|
Minutes from class-June 4, 2002
Note: Topic for today’s class—German New Wave
Reimer began class with a brief introduction and description of West German Cinema of the 1950’s, which the New Wave directors criticized.
West German Cinema had an escapist quality to its films. They did not deal with social problems or issues that young Germans considered important. Films ran away from the past, ignoring WWII, the Holocaust, the Economic Miracle, etc. There were several main types of West German films: Heimat films, uncritical war films, and sex farces.
Heimat films romanticized the past, going back to the 19th century to find an ideal world to portray to it’s audience. These films skipped the periods 1914-1918 and 1933-1945.
War films also idealized the military movements of the Germans. They portrayed the German military as idealistic, doing its patriotic duty. These films completely divorced the German military and people from the Nazi party and Hitler. They did not show the historical perspective on Germany’s role in WWII. In a sense the films helped the german viewer accept the idea of a German military, at a time when Germany was rearming.
New Wave directors, commonly called the Oberhausen group went back to the directors of the 1920’s for inspiration, looking to both their early films and their contemporary films coming from Hollywood.
The most important names in the New Wave movement were R.W. Fassbinder, W. Herzog, and Völker Schlondorff. Fassbinder made more than forty films, many of which are still played today. The high period of the movement is considered to be the time that Fassbinder was making films, 1969-1982, and was considered to have died after Fassbinderäs death.
Film clips:
Film #1: Katzelmacher
Katzelmacher was Fassbinderäs first film. The title was referring to guest workers and their tendency to have a lot of children. The term Katzelmacher is a derogatory term.
The 3 main scenes of the opening appear unrelated; there is a man and a woman sitting at a table, a man and woman in bed, and a group of people in front of a wall, who later become people sitting at a table. The women in relationships with men appear very clingy, while the men are the opposite, not wanting the women near them, creating unhealthy relationships.
The people don’t connect to each other at all, even when speaking to each other.
The camera never moves, it stays in one place. All the movement comes from people entering or exiting the camera’s view. The director is trying to force people to recognize what film is and what its limitations are.

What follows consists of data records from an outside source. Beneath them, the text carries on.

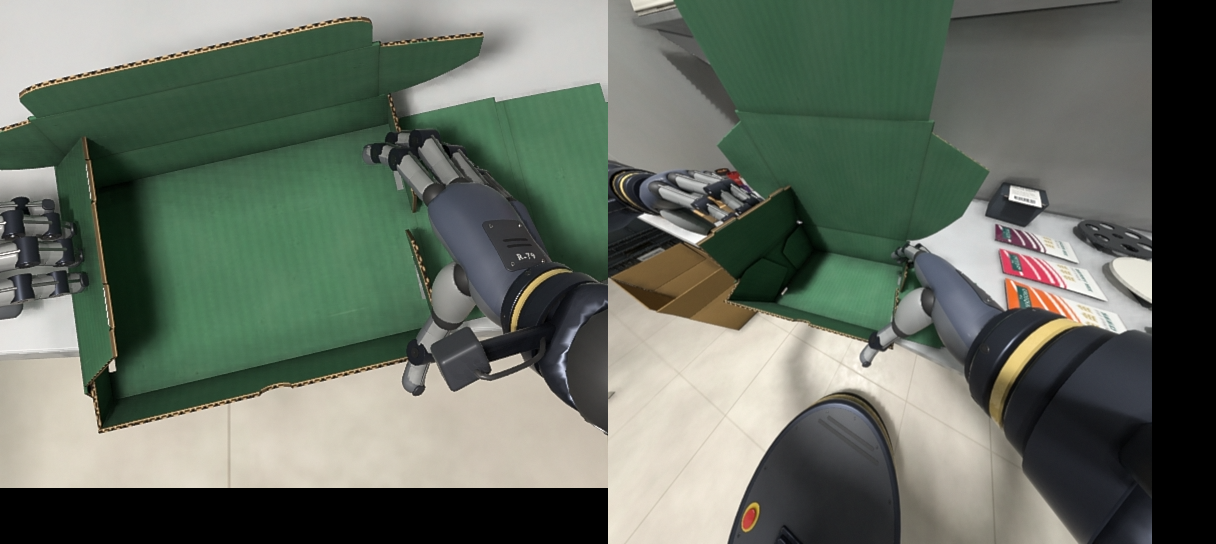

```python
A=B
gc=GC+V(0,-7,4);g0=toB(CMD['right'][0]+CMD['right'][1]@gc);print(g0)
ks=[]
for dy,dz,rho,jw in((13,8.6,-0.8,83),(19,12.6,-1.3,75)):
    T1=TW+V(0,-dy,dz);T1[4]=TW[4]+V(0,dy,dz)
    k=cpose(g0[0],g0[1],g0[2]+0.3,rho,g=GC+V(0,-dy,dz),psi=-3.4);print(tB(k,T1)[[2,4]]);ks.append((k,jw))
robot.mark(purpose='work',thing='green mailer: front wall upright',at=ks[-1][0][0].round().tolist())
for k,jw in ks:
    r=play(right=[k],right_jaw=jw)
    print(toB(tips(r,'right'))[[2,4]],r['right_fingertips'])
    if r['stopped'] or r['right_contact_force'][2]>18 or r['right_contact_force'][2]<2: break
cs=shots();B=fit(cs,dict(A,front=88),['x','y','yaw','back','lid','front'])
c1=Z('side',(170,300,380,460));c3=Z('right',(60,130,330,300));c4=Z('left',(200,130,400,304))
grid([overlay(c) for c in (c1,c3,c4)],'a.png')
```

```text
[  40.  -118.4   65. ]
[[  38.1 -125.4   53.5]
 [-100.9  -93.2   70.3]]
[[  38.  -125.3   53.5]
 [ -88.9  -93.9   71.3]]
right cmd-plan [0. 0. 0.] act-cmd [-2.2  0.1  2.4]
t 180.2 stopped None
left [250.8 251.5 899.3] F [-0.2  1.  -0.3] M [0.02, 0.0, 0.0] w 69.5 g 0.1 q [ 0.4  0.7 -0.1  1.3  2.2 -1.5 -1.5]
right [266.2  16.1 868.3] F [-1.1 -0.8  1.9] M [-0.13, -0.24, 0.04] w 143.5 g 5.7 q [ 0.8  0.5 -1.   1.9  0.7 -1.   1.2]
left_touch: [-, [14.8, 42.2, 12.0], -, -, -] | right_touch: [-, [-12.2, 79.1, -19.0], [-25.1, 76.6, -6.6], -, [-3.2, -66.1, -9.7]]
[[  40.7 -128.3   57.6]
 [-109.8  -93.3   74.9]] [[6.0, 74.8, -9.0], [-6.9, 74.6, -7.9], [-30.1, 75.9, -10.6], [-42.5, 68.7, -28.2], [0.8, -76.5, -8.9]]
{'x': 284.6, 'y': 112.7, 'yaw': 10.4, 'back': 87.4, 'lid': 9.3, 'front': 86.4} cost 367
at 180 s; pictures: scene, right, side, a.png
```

Fassbinder used this film to comment on society, and young people disconnection with themselves and each other.
At the same time as this movie, Andy Warhol and minimalism were making a big impact in New York.
Film #2: Stroszek
Herzog uses a schizophrenic man as the main character in this film to show how people, and in the clip we watched, animals, are conditioned to behave in a certain way, to believe certain things. In Stroszek’s case, he and his wife are conditioned by the American bankers, lenders, and creditors into believing that they can have the American dream, when they are really sinking deeper into debt.
Herzog uses the theme of going around in circles to make a statement about humankind and the circles we keep going around in.
Film #3: Woyzeck
This was a low budget film, with no money for special effects.
The clip we saw shows how Herzog makes us believe that Woyzeck is really killing his wife with no special effects to create the illusion. Herzog places the killing off camera, so that we see the knife plunging downward, and we know that he’s killing, but we don’t actually see the blade stabbing Woyzeck’s wife. He puts the camera into slow motion, but not the music, aestheticizing the scene, making something that is truly horrendous somehow seem beautiful.